However, the discretionary nature of the reopening determination is not dispositive here. The key issue continues to be the ALJ's application of an erroneous legal standard in conjunction with his reopening analysis, and the error was problematic regardless of whether the decision to reopen was discretionary or mandatory.In other words, the error lay not in the ALJ's refusal to reopen the 2016 application but in the ALJ's application of the mistaken standard.

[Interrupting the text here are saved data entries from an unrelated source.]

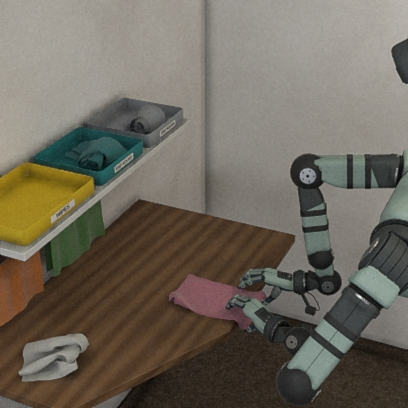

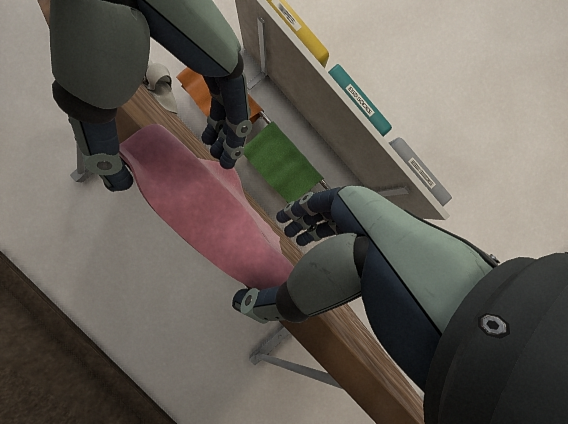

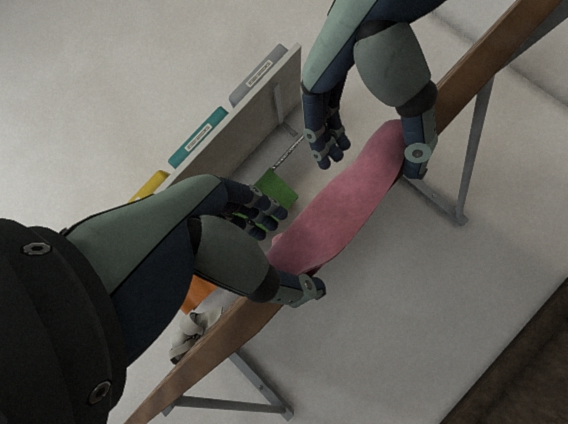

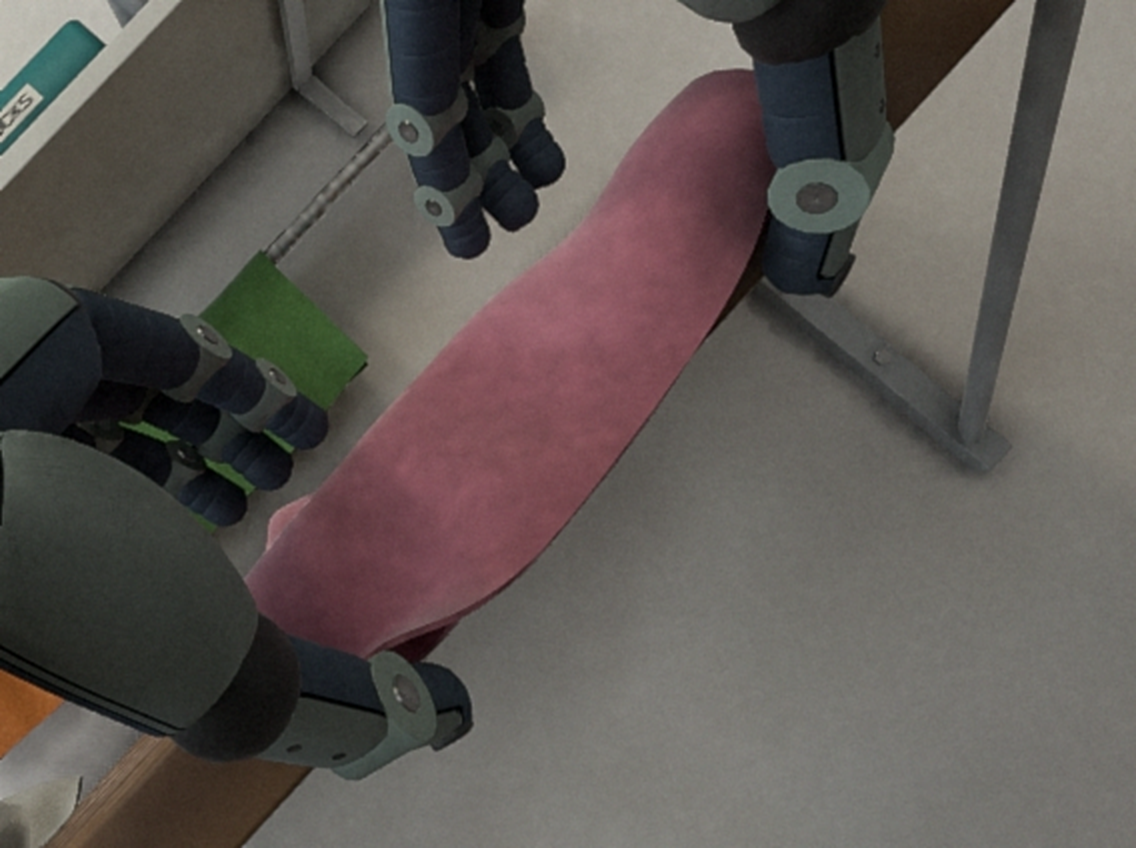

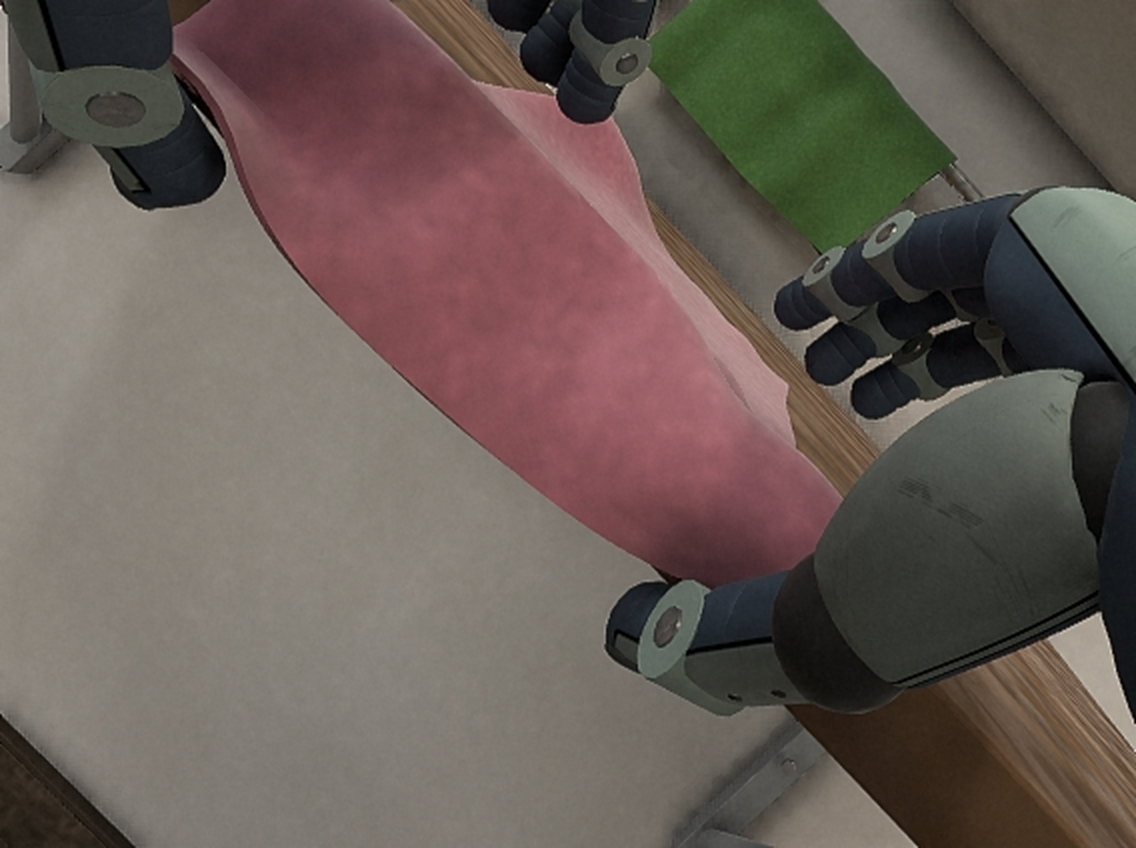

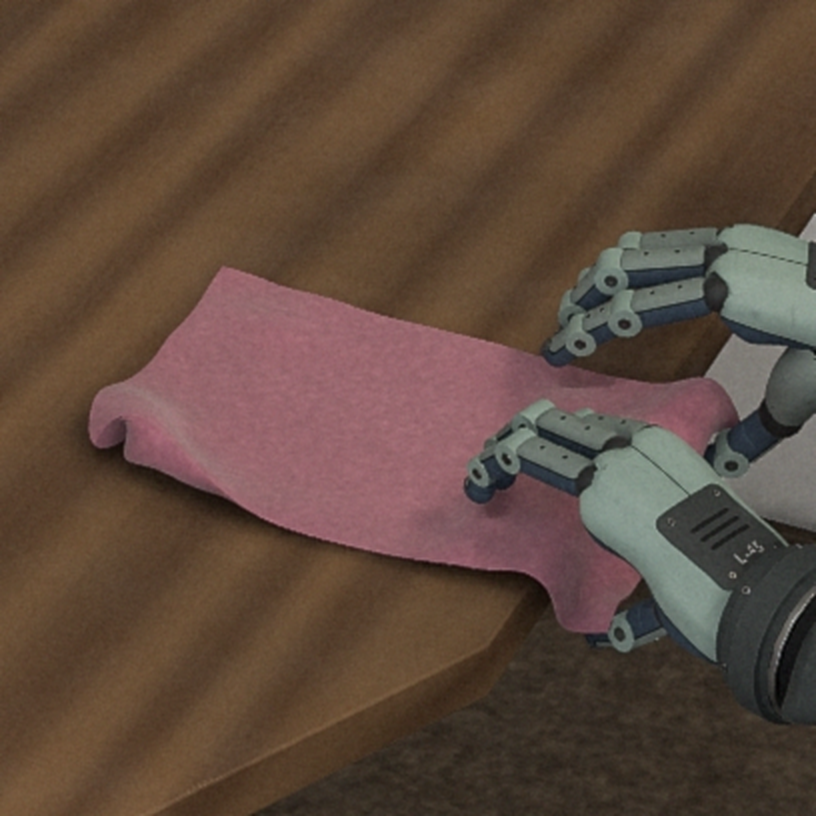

Plaintiff's argument in her supplemental brief that the ALJ erred in his reopening determination because sufficient “new and material evidence” existed under the misapplied good cause legal standard misses the mark. (See dkt. # 32 at 2.) It also appears to be an attempt to raise in her supplemental brief an issue that Plaintiff failed to raise in her opening brief. (See id.; cf. dkt. # 18 at 2 & n.1) Here, the Court is considering the ALJ's discretionary reopening determination - a normally unreviewable decision - based specifically on the ALJ's application of an incorrect good cause legal standard when the appropriate standard was “for any reason.” (See dkt. # 18 at 2) (argument raised by Plaintiff in opening brief). It is the ALJ's the application of the mistaken legal standard that is at issuenot the ALJ's analysis of the good cause standard. Accordingly, the Court declines to reach the new issue raised by Plaintiff in her supplemental brief.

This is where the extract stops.